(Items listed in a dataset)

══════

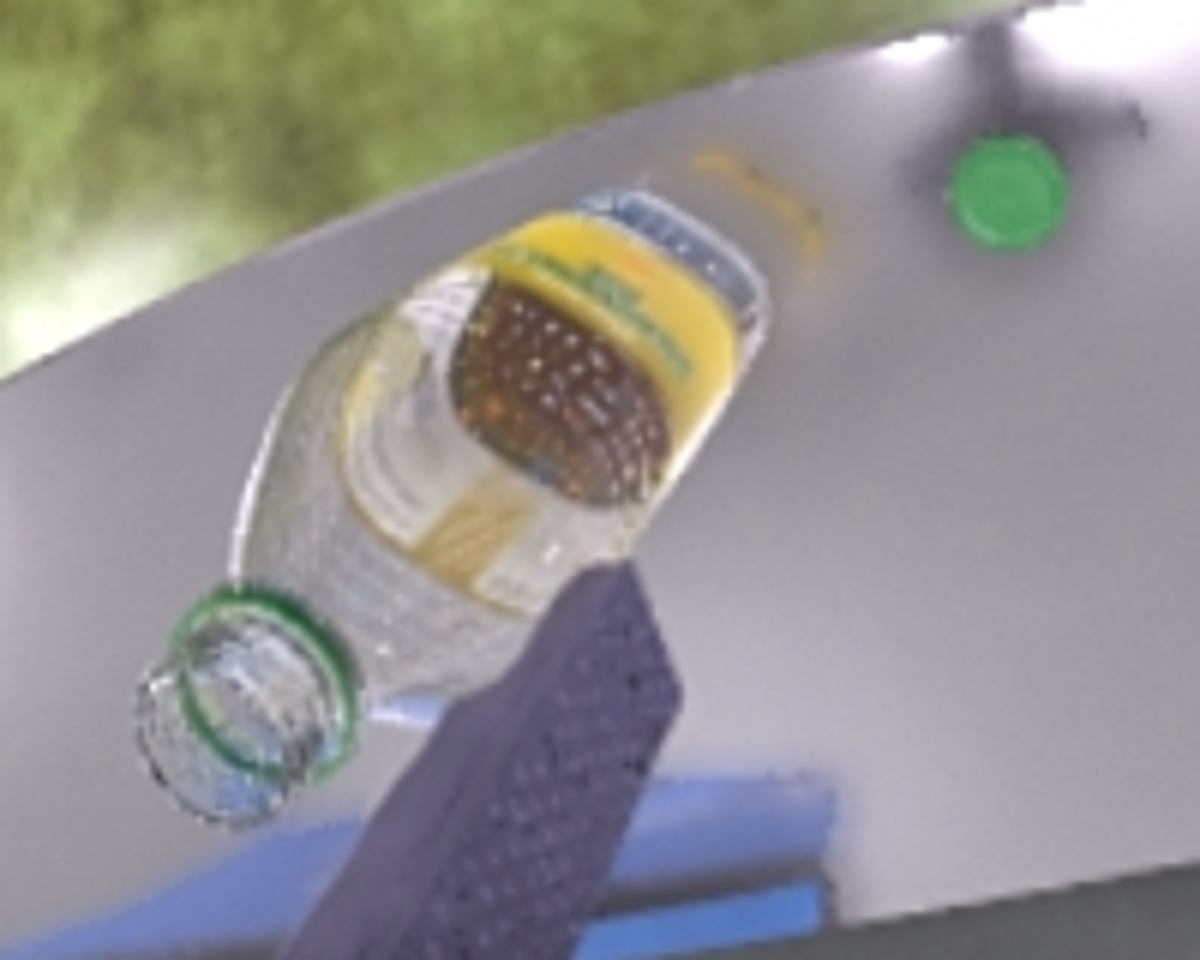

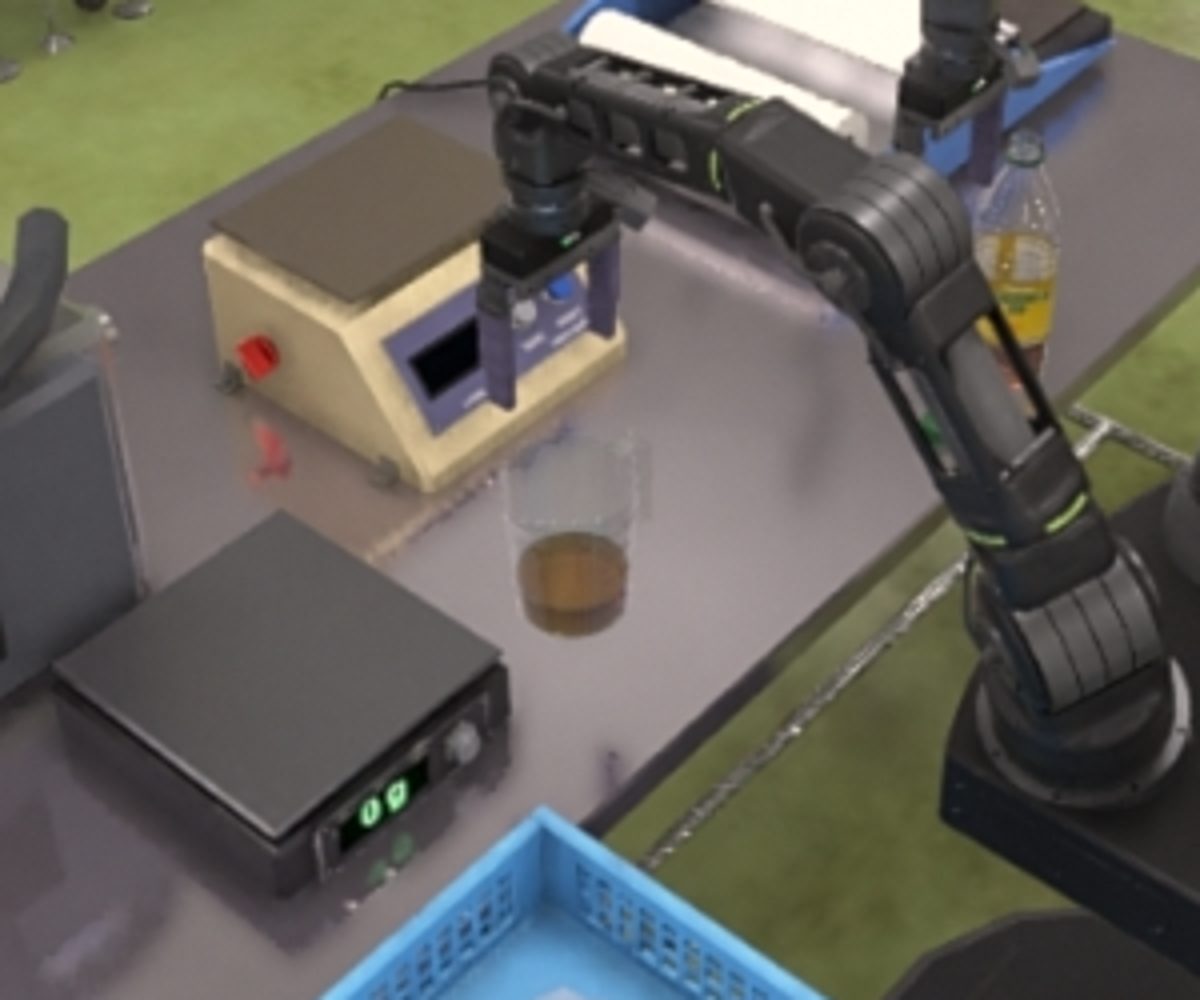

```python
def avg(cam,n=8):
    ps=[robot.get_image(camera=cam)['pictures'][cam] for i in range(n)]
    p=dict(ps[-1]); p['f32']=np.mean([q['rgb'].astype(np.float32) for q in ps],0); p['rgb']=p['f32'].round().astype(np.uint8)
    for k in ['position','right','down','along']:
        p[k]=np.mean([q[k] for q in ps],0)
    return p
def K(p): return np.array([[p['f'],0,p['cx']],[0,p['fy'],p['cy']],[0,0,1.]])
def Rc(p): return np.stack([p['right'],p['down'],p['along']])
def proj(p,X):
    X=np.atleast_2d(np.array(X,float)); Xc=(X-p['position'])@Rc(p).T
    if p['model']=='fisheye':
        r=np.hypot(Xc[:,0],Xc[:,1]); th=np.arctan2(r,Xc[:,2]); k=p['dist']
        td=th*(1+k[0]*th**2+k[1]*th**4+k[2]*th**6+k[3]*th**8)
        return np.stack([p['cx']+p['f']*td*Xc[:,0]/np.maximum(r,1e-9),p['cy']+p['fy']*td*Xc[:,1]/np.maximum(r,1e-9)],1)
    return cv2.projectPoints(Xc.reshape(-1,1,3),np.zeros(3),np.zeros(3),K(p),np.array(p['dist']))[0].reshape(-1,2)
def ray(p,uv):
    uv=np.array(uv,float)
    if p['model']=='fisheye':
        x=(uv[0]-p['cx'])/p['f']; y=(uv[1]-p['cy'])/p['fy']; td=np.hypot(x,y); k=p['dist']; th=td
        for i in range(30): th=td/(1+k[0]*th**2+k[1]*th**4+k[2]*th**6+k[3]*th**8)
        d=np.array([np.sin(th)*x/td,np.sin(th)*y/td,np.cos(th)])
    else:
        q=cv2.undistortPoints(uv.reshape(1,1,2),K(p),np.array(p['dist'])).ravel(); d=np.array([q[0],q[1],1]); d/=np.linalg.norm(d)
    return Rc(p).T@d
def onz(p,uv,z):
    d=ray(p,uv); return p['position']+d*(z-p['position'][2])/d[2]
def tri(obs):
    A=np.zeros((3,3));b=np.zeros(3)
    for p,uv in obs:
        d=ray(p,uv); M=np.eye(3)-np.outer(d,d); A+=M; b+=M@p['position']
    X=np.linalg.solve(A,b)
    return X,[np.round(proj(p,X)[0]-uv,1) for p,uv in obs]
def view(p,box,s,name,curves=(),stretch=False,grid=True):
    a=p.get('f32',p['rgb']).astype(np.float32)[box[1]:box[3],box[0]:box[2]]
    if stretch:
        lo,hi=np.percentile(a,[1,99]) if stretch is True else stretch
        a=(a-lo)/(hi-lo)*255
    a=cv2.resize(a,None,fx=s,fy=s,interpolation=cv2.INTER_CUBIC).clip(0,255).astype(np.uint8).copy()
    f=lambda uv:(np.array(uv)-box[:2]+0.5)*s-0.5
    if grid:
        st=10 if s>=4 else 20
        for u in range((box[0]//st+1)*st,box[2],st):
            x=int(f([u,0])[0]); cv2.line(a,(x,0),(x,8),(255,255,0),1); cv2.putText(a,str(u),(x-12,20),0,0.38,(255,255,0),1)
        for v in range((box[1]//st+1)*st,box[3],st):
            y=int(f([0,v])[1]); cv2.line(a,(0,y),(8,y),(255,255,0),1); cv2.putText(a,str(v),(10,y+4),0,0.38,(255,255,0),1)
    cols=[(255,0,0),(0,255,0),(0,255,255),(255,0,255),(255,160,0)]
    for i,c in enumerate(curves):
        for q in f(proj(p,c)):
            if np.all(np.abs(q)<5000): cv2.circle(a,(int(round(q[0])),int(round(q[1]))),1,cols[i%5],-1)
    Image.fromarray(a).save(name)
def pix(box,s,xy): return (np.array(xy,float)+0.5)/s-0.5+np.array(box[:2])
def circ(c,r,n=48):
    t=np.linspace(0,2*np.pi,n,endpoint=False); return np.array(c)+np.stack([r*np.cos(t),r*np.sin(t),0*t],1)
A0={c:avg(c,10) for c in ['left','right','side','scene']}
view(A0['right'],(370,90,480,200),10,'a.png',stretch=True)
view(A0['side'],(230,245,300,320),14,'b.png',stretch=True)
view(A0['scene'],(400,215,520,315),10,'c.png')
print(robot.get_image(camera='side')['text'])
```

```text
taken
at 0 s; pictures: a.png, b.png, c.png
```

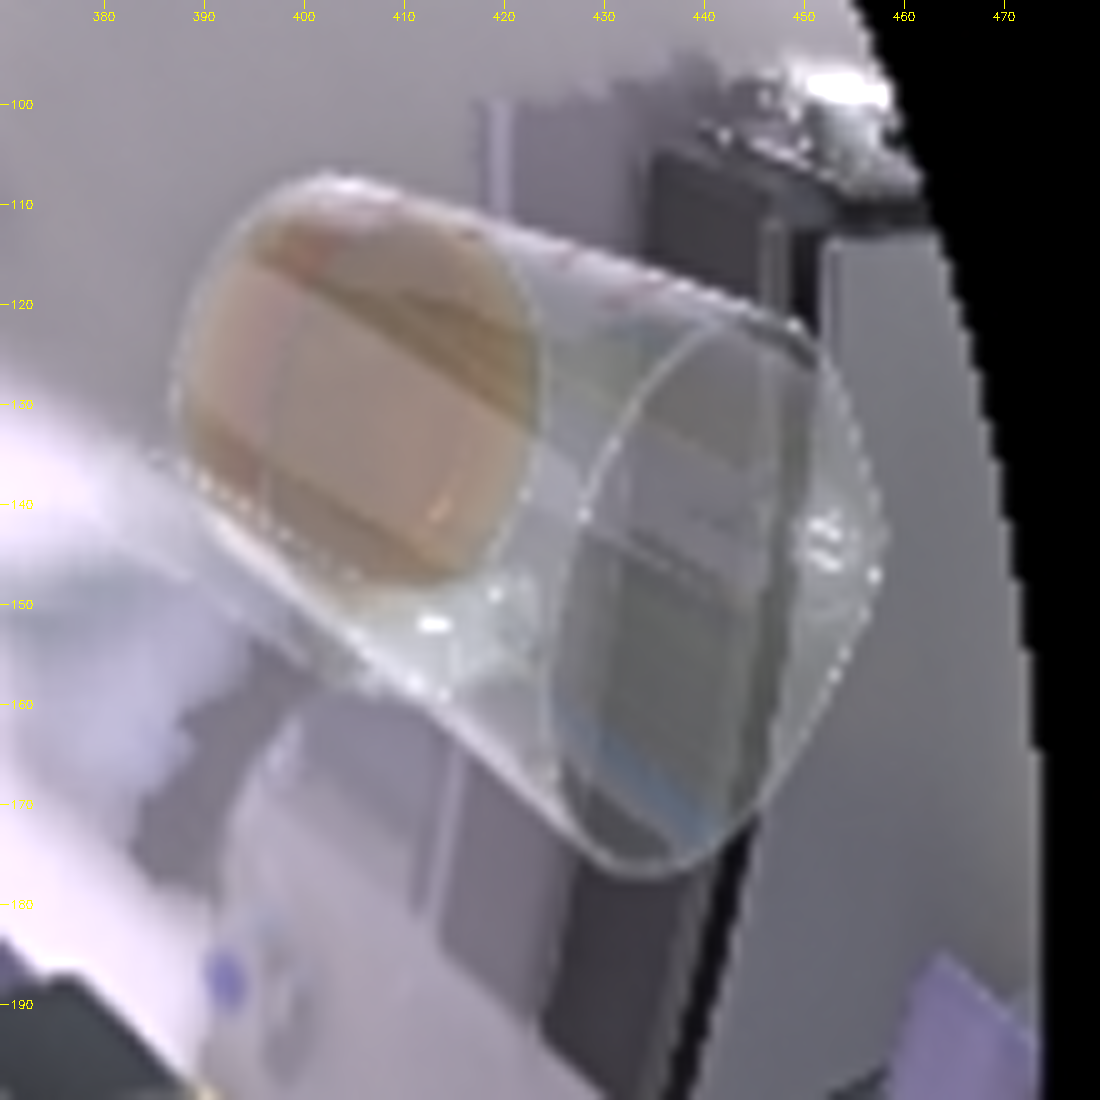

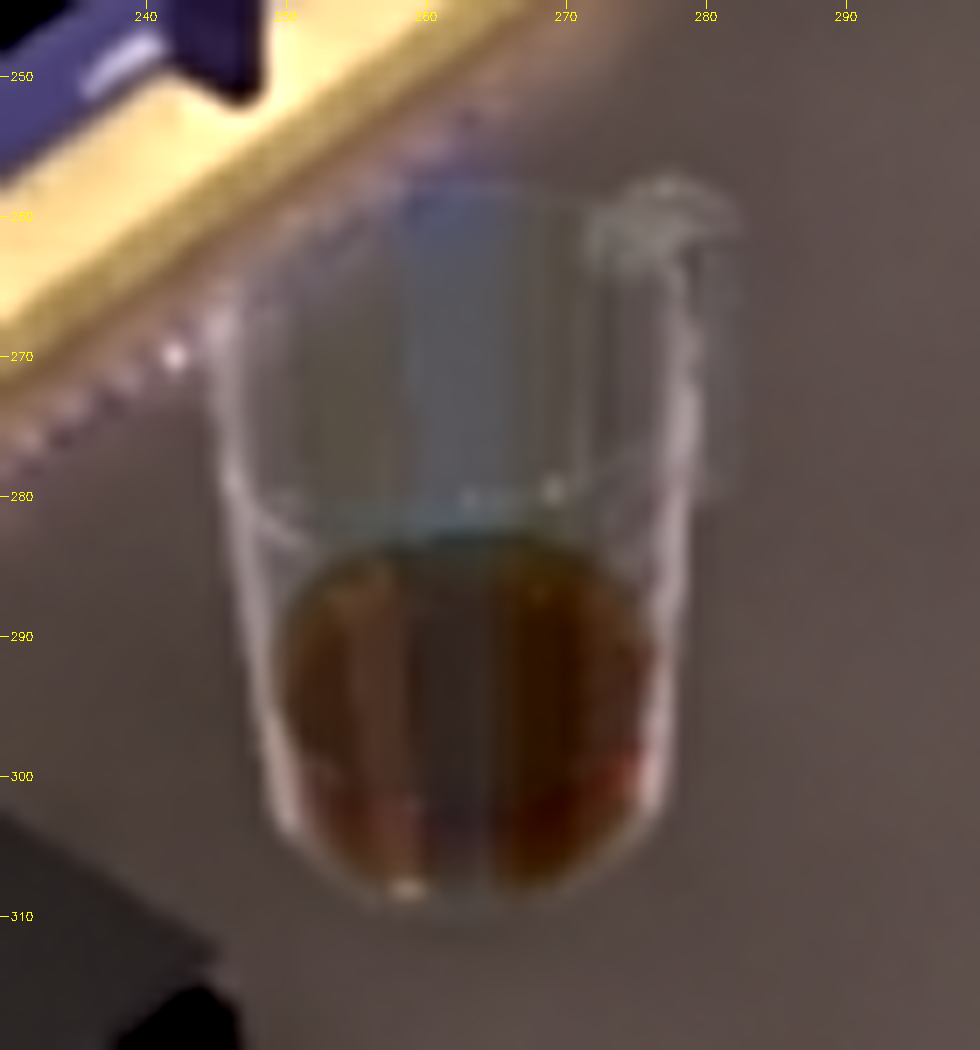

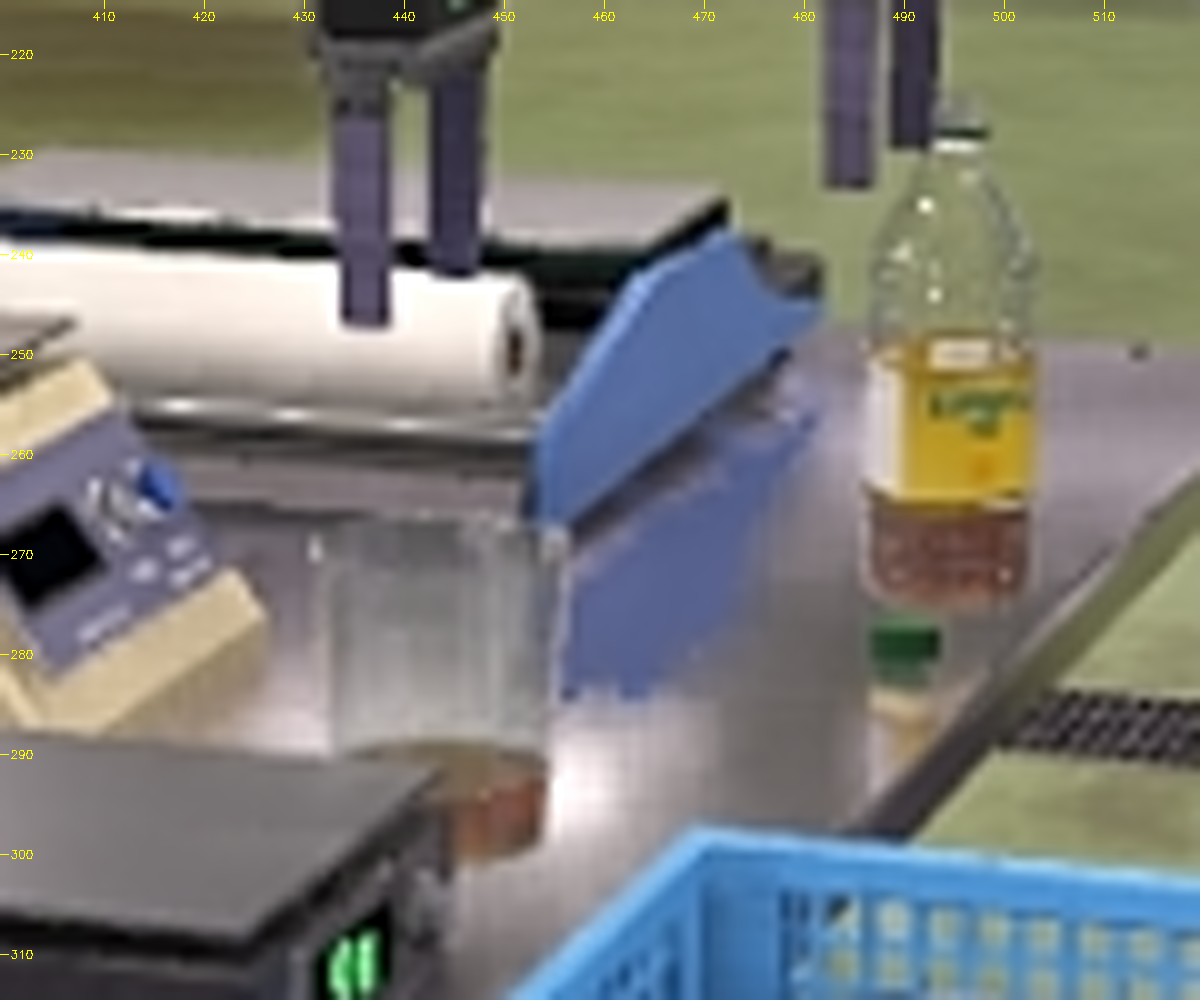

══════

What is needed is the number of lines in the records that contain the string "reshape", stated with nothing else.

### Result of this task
2